The amount of government debt maturing over the next few years is set to rise notably.

(Source: BloombergQuint)
(Source: BloombergQuint)

The Indian government’s gross borrowings are likely to remain high over the next couple of years as the amount of sovereign debt maturing is set to rise significantly between 2019-20 and 2022-23.

While the government will have no trouble in refinancing this debt since this is all domestic debt, the increased fresh borrowings could mean pressure on bond yields. Over the last two years, the government tried to spread out the upcoming redemption pressure by ‘switching’ existing bonds with longer tenor securities. This, however, has seen limited success.

According to the ‘Medium Term Fiscal Policy Statement’ released as part of the interim budget, the government said it had budgeted for repayments of Rs 2,36,878 crore in 2019-20. This redemption pressure is one reason why gross borrowings in FY20 are pegged at more than Rs 7 lakh crore, even though net borrowings are broadly stable.

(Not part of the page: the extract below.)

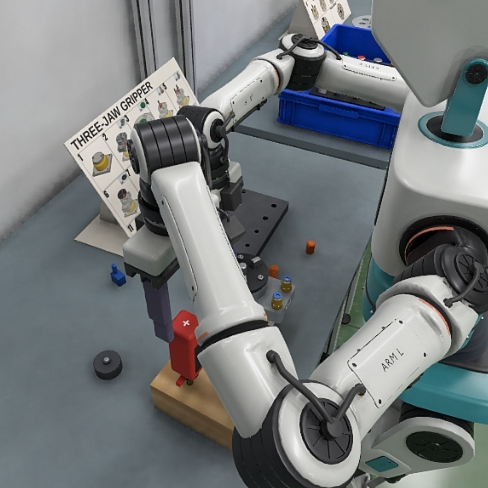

The status paper on government debt released in January shows that the redemption pressure will continue to rise over the next few years, peaking at about 7.76 percent of the outstanding stock of government debt in 2022-23. The data for 2019-20 differs between the status paper and the budget document due to debt buybacks and debt-switches executed during the year.

To be sure, the government has been working to elongate the maturity profile of its debt portfolio to reduce the rollover risk.

While the objective of repurchase operations is to reduce redemption pressure in the immediate following year, the conversion operations help to elongate the maturity profile of outstanding G-Secs. The quantum of repurchase operations depends on the availability of intra-year cash surpluses in the central government account.
Status Paper On Government Debt

The paper said the average residual maturity of outstanding government debt stood at 10.6 years as of March 2018. This indicates a relatively lower rollover risk in medium term.